The problem is brake length. If you get ice between the steel rails and the steel wheels, you're going to have a very very long brake length, that is already pretty long for a train. It doesn't have to snow a lot for ice buildup to occur, and having a plow to clear everything everywhere becomes less feasible, the better your rail coverage is. If for example you take the railline where I live. It's about 2 hours long at train speeds. If you were to put 1 train on that line, that just continuously cleared the rail, you could clear it once every 2 hours. If it continually snows, that's likely not going to be enough for the trains to safely opperate. Now my line is really not that long compared to the rest of the country. It's roughly 120kms long. Compared to the 2615 km of train tracks we have, you're going to need A LOT of trains that can get rid of the ice buildup. You're also going to need A LOT of people to work those trains, people who wouldn't be needed 98% of the year.

So sure, you could just throw billions and billions at the problem, but it's just not going to happen, and it probably shouldn't either.

[–] porous_grey_matter@lemmy.ml 2 points 1 day ago (1 children)

You seem to know a lot about trains and snow. Tell me, how is it then that Sweden and Finland continue to have trains in the winter? Or Switzerland or upper Austria for that matter?

[–] MBech@feddit.dk 0 points 23 hours ago (1 children)

I don't know a lot about trains and snow.

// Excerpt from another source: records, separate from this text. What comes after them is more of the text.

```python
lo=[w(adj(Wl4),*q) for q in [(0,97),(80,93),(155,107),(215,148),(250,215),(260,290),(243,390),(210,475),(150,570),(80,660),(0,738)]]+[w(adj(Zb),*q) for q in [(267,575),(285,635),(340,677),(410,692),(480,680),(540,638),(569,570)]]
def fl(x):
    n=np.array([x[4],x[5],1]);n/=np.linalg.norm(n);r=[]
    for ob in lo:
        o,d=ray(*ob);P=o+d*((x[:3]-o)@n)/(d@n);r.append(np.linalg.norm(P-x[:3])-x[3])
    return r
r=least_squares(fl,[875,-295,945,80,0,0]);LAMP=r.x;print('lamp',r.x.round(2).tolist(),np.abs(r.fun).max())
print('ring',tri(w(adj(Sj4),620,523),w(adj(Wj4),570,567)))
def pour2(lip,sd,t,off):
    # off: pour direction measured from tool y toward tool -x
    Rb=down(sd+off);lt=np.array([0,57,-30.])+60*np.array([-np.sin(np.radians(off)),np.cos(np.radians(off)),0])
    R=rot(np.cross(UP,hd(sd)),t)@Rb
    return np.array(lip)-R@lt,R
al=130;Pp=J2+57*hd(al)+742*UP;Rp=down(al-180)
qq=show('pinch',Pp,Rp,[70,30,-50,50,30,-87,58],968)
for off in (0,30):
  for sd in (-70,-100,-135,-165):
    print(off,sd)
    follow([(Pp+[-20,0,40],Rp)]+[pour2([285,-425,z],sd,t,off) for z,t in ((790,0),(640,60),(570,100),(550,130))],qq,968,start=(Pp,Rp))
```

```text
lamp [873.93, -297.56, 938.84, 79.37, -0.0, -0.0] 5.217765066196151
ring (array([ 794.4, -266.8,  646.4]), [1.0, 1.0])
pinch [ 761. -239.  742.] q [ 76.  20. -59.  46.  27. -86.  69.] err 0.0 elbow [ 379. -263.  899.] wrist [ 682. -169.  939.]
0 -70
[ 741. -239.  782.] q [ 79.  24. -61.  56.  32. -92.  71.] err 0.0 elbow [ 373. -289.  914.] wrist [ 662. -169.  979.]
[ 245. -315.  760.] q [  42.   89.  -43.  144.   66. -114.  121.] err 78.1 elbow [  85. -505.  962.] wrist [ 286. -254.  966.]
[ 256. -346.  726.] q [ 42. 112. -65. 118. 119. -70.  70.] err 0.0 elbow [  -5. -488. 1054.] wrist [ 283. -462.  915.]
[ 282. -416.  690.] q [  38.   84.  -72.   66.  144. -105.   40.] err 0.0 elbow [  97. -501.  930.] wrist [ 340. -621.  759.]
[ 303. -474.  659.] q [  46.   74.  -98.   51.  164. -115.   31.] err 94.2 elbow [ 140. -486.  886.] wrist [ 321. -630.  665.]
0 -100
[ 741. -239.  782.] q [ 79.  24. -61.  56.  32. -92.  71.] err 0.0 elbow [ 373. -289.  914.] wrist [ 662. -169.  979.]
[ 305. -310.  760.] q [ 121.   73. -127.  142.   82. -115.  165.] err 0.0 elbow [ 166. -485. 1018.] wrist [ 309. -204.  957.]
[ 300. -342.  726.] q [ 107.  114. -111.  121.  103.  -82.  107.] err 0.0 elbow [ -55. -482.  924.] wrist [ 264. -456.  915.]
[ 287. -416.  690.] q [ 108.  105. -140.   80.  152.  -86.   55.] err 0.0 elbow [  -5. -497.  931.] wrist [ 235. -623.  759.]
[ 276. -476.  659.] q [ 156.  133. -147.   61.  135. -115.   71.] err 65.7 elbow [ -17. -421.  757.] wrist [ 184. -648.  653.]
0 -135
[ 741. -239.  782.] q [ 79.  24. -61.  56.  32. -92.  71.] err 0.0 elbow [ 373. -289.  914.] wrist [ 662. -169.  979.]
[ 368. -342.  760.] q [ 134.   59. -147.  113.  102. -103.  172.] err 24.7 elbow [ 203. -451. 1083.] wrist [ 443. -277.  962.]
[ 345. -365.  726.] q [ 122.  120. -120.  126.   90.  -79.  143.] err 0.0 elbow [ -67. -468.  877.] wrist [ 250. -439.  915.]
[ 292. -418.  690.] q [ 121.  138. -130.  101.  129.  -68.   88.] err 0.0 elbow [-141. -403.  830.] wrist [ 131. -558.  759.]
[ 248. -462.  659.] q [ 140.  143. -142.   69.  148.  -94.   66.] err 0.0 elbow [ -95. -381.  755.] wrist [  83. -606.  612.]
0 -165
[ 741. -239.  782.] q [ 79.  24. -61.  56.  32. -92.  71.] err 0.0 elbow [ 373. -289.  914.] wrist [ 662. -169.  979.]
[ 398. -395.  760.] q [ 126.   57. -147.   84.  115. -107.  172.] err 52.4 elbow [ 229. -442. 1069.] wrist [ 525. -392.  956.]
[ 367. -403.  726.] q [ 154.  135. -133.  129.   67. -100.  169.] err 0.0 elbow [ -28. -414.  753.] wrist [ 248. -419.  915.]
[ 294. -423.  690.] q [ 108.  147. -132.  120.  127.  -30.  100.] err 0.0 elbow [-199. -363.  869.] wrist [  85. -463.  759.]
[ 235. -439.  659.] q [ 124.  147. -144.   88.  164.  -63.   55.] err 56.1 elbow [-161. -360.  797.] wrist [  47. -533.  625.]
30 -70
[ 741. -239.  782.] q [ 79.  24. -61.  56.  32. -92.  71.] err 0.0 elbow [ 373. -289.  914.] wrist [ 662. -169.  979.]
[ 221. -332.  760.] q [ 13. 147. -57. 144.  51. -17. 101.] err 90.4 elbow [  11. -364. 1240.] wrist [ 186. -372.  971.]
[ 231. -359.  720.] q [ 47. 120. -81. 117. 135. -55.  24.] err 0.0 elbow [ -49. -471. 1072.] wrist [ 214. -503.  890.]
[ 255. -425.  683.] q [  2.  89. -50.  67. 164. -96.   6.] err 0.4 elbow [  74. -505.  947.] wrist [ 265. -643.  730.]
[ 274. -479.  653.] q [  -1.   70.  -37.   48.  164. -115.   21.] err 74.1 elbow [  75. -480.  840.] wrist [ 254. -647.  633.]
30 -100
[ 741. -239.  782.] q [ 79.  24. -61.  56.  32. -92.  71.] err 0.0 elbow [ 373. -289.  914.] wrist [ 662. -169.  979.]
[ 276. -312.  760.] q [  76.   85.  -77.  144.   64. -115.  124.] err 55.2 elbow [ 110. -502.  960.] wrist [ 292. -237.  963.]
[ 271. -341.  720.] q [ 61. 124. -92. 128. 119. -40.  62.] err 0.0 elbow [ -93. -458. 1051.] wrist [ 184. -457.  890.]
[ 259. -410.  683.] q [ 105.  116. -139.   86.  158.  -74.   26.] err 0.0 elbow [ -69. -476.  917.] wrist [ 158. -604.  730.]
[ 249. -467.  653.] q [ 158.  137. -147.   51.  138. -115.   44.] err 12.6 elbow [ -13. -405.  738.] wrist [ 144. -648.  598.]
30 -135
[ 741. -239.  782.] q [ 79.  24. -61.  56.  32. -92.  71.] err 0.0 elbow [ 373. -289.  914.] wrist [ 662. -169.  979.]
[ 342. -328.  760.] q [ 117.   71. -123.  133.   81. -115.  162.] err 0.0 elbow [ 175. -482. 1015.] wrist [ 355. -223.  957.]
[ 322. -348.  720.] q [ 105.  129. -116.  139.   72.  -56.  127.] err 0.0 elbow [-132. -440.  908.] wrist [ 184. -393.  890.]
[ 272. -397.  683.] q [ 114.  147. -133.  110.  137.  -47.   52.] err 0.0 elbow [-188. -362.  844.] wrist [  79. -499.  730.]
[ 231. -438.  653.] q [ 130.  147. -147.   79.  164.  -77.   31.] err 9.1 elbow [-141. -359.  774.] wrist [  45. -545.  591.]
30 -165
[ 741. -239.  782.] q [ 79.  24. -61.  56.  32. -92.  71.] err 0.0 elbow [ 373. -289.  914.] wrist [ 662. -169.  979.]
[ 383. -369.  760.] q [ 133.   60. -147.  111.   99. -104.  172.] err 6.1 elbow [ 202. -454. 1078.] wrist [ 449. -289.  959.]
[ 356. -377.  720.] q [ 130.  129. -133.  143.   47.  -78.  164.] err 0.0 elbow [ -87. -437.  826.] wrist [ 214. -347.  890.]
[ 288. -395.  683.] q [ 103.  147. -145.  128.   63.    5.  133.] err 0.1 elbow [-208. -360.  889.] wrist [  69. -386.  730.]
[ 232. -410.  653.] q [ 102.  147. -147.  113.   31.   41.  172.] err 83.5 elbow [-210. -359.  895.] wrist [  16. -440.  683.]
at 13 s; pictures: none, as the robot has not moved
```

All I know is what I've been told every time trains are cancelled here in Denmark because there's snow on the tracks, or because a few leafs have landed on them.

But it doesn't take all that much to realize that a very small contact area, with low friction materials, with a slippery surface inbetween makes trains a lot worse at both speeding up, and slowing down.

[–] MrFinnbean@lemmy.world 2 points 22 hours ago

If train is late its not because of "few leafs". Wet, smushed leafs pack on the rails like film that slows down both acceleration and braking, because there is not friction, but there needs to be shit ton of them.

Ice effects supricingly little to acceleration/braking. Trains are so heavy that the pressure on the tracks melts the ice allmost instantly. Bigger problem is the snow, that starts to pack on parts of the train.

Id imagine big part why trains in Sweden and Finland stay on time is because train companies know trains move slower in certain times so they adjust the schedule accordingly.